Date: Tue, 3 May 2022 15:26:28 +0200	[thread overview]
Message-ID: <ffc30333-ff00-edbd-ba2a-39bf767726b2@suse.com> (raw)
In-Reply-To: <84567b31-7ed1-a377-7d05-8b6596871ae7@redhat.com>

On 14.02.2022 14:35, Nick Clifton wrote:
>>  According to my observations other insns aren't affected,
>> yet the change to parse_adrp() doesn't really stand out in said commit.
>> Hence I'm neither really certain that's the one, nor how a possible fix
>> could look like. Do you have any thoughts?
> 
> Well the change added a new argument to the ...get_expression() function,
> so all callers were updated.  There was no specific intention to change
> parse_adrp for some other reason.
> 
> Anyway - this does look like a bug,

First of all tc-spu.c has a comment precisely to this effect:
deferred_expression() does not evaluate . at the point of use of the
expression. But I think beyond the patch sent earlier today to fix
some quirks of the original change, there's a more fundamental
question: Was it really intented to reference the (equated) symbol
in the relocations? There's now an inconsistency in that some
relocations against constants reference the constants (when
aarch64_get_expression()'s defer_resolution is false) while for the
ones here and a few others it's the symbol which is referenced. I
think one or the other ought to be used consistently, and judging
from other targets (x86 for example) it _may_ be that it should be
the constants (but it may also be that x86 is flawed [there are
quite certainly also quirks there]; from a purely abstract pov I'd
say the symbols ought to be used if they're global and constants
ought to be used when the symbols aren't global, or are e.g. hidden).

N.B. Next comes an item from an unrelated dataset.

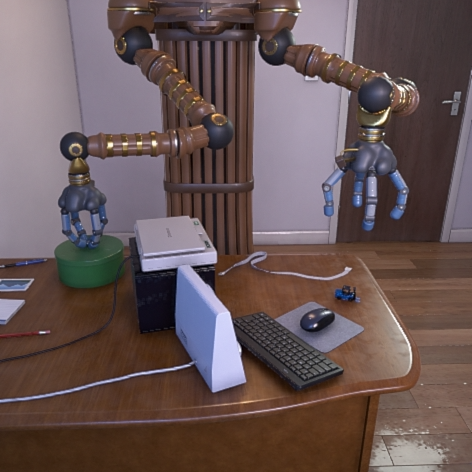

Some of my confusion with the original change is that, rather than
doing more evaluation of the involved expression, you switched to
doing less. This felt the wrong way round. I've come up with this
(not cleaned up) alternative, which makes . uses work as expected
while still taking care of the issue in the original bug report:

--- a/gas/config/tc-aarch64.c
+++ b/gas/config/tc-aarch64.c
@@ -604,7 +604,7 @@ aarch64_get_expression (expressionS *  e
   input_line_pointer = *str;
   in_aarch64_get_expression = true;
   if (defer_resolution)
-    seg = deferred_expression (ep);
+    seg = /*deferred_*/expression (ep);
   else
     seg = expression (ep);
   in_aarch64_get_expression = false;
@@ -8824,7 +8824,8 @@ md_apply_fix (fixS * fixP, valueT * valP
 
   /* Note whether this will delete the relocation.  */
 
-  if (fixP->fx_addsy == 0 && !fixP->fx_pcrel)
+  if (fixP->fx_addsy == 0 && !fixP->fx_pcrel
+      && aarch64_force_reloc (fixP->fx_r_type) <= 0)
     fixP->fx_done = 1;
 
   /* Process the relocations.  */

But when using a transitive equate, the intermediate symbol is then
used, which still doesn't feel quite right. Hence my thought of
doing yet more evaluation of the expression.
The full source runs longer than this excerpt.